China’s already crowded health care system is getting ready for a peak in COVID infections.
China is expecting a peak in COVID-19 infections within a week, according to a health official. Authorities are worried that this will put more stress on the country’s health system, even though they continue to play down the severity of the disease and say that no new deaths have been reported.
In response to a growing outbreak and widespread protests against its “zero-COVID” regime of lockdowns and testing, China started taking it apart this month, making it the last major country to move toward living with the virus.
Its efforts to keep things under control had slowed the economy to its slowest rate of growth in almost 50 years and slowed down trade and supply chains around the world. As more and more Chinese workers get sick, more problems are likely to happen in the short term, but the economy is expected to get better by the end of next year.
Related: The world worries about a new wave of China’s COVID and thinks about how to help Xi.
China reported fewer than 4,000 new COVID cases with symptoms on Dec. 22, and for the third day in a row, no new COVID deaths. Authorities have made it harder to qualify as a COVID death, which has been criticised by many disease experts.
The director of China’s National Center for Infectious Diseases, Zhang Wenhong, was quoted in The Paper, a newspaper backed by the Shanghai government, on Thursday. He said that China “is expected to reach the peak of infections within a week.”
“The peak infection will also increase the number of severe diseases, which will have an effect on all of our medical resources,” he said, adding that the wave would continue for another one or two months after that.
“We have to be mentally ready for the fact that we will get sick.”
Still, Zhang said that he had been to nursing homes around Shanghai and seen that there were not many older people with severe symptoms.

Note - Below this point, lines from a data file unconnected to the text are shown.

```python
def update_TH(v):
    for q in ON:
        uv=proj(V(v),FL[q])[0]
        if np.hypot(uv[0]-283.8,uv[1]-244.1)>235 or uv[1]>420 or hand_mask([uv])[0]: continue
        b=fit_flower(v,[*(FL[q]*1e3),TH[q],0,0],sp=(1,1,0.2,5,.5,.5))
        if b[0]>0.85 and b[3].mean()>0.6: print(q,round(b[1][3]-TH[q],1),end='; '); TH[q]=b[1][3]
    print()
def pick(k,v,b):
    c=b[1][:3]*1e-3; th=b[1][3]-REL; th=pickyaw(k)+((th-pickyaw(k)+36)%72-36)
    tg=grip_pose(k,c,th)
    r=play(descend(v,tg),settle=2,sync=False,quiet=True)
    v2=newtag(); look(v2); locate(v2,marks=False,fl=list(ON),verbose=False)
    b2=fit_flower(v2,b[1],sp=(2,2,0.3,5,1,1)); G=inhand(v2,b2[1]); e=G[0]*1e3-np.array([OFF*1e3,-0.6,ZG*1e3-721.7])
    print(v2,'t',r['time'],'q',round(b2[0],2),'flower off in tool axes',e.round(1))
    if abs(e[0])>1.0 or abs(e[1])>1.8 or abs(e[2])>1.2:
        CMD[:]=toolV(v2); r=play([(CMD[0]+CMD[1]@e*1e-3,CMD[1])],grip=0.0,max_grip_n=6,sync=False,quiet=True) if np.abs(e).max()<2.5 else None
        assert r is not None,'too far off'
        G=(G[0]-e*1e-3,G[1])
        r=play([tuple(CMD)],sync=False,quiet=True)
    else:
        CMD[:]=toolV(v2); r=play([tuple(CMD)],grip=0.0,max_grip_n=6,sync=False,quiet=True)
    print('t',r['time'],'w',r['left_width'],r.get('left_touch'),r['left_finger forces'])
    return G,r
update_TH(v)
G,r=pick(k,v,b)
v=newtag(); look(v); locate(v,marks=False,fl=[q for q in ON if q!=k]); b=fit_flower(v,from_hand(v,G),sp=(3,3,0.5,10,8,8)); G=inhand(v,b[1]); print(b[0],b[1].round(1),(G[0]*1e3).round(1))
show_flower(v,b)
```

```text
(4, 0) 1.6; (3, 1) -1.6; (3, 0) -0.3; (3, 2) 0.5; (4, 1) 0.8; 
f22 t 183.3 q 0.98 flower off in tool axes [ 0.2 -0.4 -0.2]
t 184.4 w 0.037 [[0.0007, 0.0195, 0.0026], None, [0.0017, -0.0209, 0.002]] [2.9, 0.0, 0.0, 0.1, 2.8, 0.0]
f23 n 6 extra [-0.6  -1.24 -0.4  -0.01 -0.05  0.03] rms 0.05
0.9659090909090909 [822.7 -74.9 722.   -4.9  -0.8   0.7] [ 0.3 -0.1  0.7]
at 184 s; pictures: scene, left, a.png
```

Stock markets in China, Hong Kong, and other parts of Asia went down because people were worried about the short-term effects of China’s COVID wave. The yuan also lost value.
This week, a British health data firm called Airfinity said that the official data on infections and deaths in China is “in stark contrast” to what the real numbers are.
A hospital in Shanghai said that by the end of next week, half of the city’s 25 million people would be sick. Experts say that more than a million COVID deaths could happen in China next year.
China’s sudden policy change caught a weak health system by surprise. Hospitals were scrambling to find beds and blood; pharmacies were scrambling to find drugs; and government officials were rushing to build clinics.
More than a dozen global health experts, epidemiologists, locals, and political analysts who were interviewed by Reuters said that the strain on China’s medical infrastructure was caused by not vaccinating the elderly and not telling the public about an exit plan, as well as putting too much emphasis on getting rid of the virus.
Since three weeks ago, people have been trying to get older people to get vaccinated. China’s overall vaccination rate is higher than 90%, but the rate drops to 57.9% for adults who have had booster shots and to 42.3% for people 80 and older, according to government data.
People said that China spent a lot of money on testing and quarantine facilities over the past three years instead of improving hospitals and clinics and training medical staff.
“They have had a lot of time to get ready for the virus, but they haven’t done nearly enough,” said Leong Hoe Nam, an infectious diseases doctor at Singapore’s Rophi Clinic.
The National Health Commission of China did not answer questions about the criticisms.
There are nine COVID shots made in the country that are approved for use. All of them are thought to be less effective than vaccines made in the West that use the new mRNA technology.
A spokesperson for the German embassy in Beijing told Reuters on Friday that a shipment of 11,500 BioNTech mRNA vaccines for German citizens in China had arrived.
A spokesperson for the embassy said that they hoped the first doses would be given out “as soon as possible.”
Since China got rid of its “zero-COVID” policy, the WHO hasn’t heard from China about any new COVID hospitalizations. The WHO has said that gaps in data could be because Chinese officials are having trouble keeping track of cases.
In response to growing doubts about Beijing’s statistics, U.S. Secretary of State Antony Blinken said Thursday that all countries, including China, need to share information about their experiences with COVID.
As COVID spreads through China, people who used to be isolated for long periods are now learning to live with it.
Related: As the number of COVID cases rises, people around the world are worried.
Yang Zengdong, a Chinese teacher, is happy about the change in policy. His whole family is sick with COVID and is staying in their downtown Shanghai apartment. A few weeks ago, they would have all been sent to a quarantine facility, and their building would have been locked.
Yang said, “When I think about this situation, all I can think is, wow, we are so lucky that we can now stay at home and be alone.”
“We have to deal with this wave because we can’t keep our doors shut forever.”